Francis Walsingham is sometimes known as Elizabeth’s “spymaster.” Manuscripts in the Harleian collection of the British Library contain a wealth of correspondence sent to him by a variety of correspondents. One such document, for instance, adds to his credentials as a super-spook; the image below shows the means for “wayes to discouer the secreat writing in white papers,” with instructions written in the margin reading, “If your honnor rub this pouder within the black lyne the letters will appeare white.” At the bottom of the letter, one can vaguely discern the traces of this instruction being carried out:
While this correspondence to Walsingham reveals a wealth of interesting administrative and security matters, it also gives glimpses of the ways playing was perceived–and perceived, too, as a threat to national security.

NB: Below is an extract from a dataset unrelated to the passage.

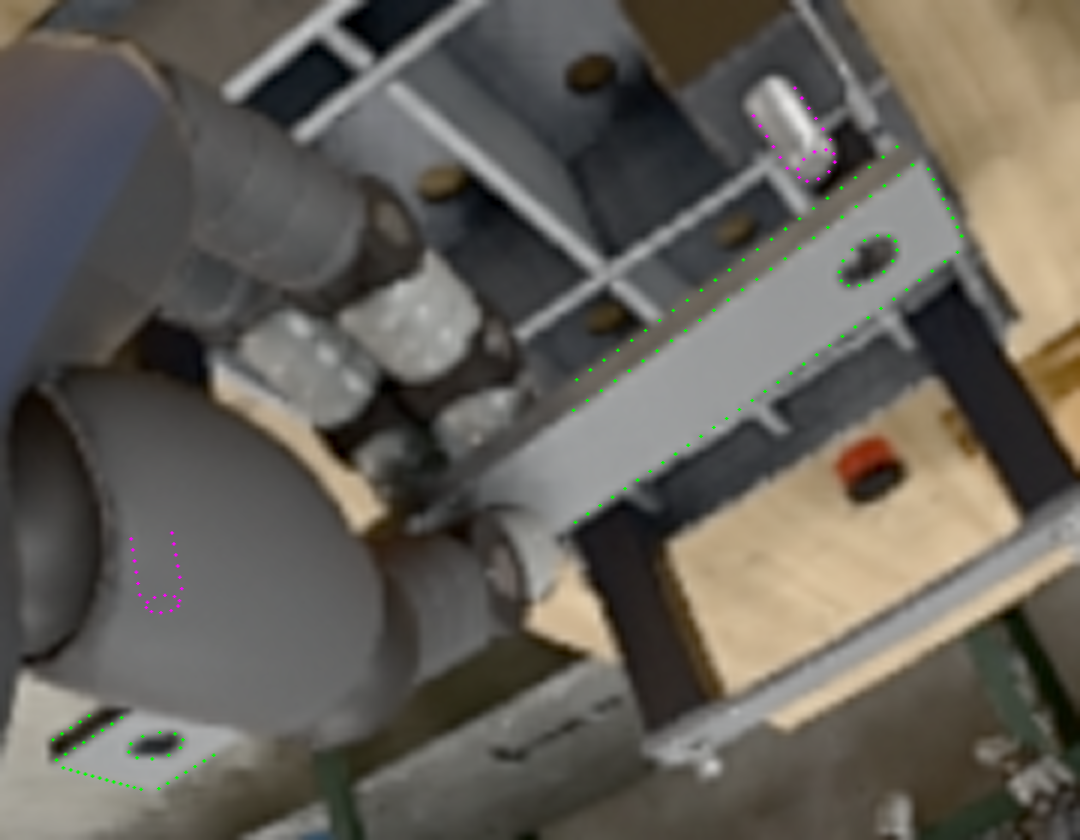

A letter dated 25th January 1586, addressed to Walsingham from Maliverny Catlyn, sets forth a surprisingly forthright complaint about stage plays in London (a full transcription is posted below):
Catlyn is an agent of Walsingham, who feeds information from various places across the country (and who also spent time in Portsmouth and Marshalsea prisons). In this letter, however, he expends most of his ink framing a seemingly urgent plea a little removed from his role as agent provocateur. He explains that he has many times thought to write on this particular matter to Walsingham, but has hesitated, hoping that “time would take away th’occasion”; however, he notes that it–that is, playing!–rather “runneth on, a malo, ad peius [‘from bad to worse’]”. The letter gives us information about the state and extent of playing in the city, as well as what companies were active in the mid-1580s (the companies he mentions are the Queen’s Men, the Earl of Leicester’s Men, the Earl of Oxford’s, the Lord Admiral’s, “and diverse others”).

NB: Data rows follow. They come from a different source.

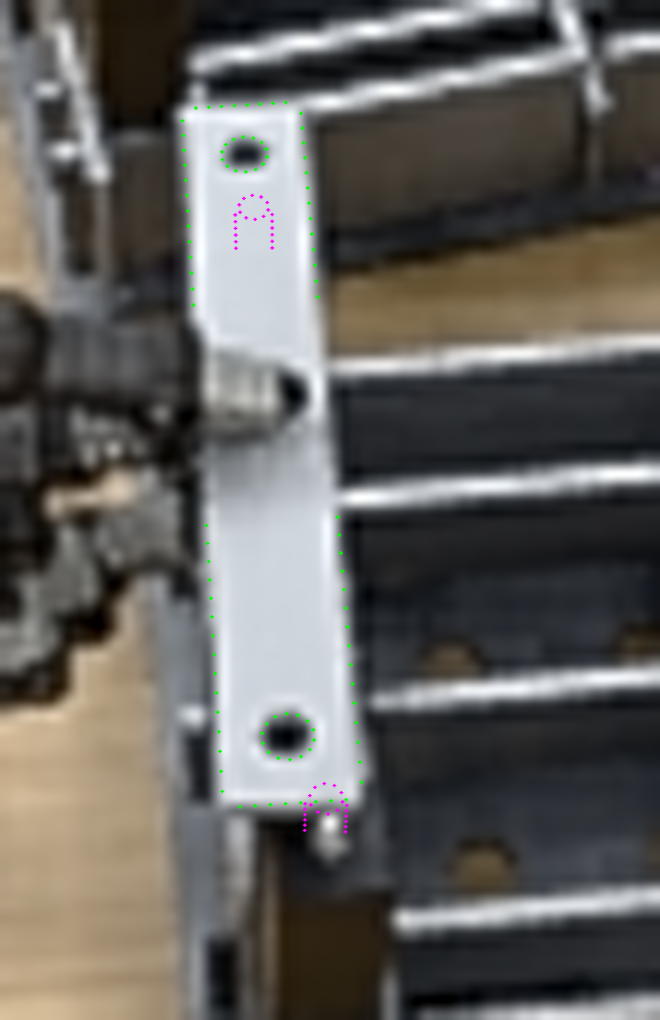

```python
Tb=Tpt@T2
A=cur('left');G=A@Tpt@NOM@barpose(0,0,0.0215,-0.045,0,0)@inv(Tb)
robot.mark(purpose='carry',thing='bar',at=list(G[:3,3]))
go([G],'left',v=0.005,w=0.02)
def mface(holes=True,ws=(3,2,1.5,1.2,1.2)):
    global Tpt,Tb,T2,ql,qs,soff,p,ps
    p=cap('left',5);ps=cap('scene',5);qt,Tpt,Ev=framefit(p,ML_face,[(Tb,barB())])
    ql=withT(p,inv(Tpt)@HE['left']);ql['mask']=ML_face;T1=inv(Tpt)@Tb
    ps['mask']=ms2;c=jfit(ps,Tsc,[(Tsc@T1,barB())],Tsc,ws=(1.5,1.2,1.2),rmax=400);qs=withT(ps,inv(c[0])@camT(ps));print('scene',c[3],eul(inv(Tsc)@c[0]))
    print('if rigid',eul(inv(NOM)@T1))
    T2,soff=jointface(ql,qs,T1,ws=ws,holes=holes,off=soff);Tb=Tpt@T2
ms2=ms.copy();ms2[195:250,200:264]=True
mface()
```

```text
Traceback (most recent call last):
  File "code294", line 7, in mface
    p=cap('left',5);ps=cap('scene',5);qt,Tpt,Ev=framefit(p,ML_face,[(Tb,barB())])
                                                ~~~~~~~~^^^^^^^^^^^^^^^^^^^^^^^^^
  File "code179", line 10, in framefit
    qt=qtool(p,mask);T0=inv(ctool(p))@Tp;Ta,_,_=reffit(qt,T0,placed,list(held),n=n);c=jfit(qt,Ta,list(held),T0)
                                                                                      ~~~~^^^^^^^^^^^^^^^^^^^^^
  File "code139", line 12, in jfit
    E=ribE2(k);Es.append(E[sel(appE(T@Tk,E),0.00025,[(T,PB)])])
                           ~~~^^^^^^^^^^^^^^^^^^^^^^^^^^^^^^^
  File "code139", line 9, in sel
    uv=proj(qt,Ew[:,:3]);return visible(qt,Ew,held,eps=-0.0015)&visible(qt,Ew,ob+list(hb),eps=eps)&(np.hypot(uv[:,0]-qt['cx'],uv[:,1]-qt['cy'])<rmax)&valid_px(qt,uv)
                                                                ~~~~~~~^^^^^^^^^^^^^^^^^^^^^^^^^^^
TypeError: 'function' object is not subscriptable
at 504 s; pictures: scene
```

While these give some clues to the theatre scene in London, we should also be wary of Catlyn’s intentions: while there is no reason to doubt his list of companies (and he is presumably a man with rich sources of information), the letter employs a variety of rhetorical devices designed to create opposition between playing and piety (note his conspicuous parallelisms): “the play houses are pestered when the churches are naked; at the one, it is not possible to get a place; at the other, void seats are plenty”; “more time to pray than play”; “It is a woeful sight to see two hundred proud players jet in their silks where five hundred poor people starve in the Streets.” The numbers in the latter sentence suggest a thriving set of players in the city (though another figure, hyperbole, may make us pause before taking this at face value.)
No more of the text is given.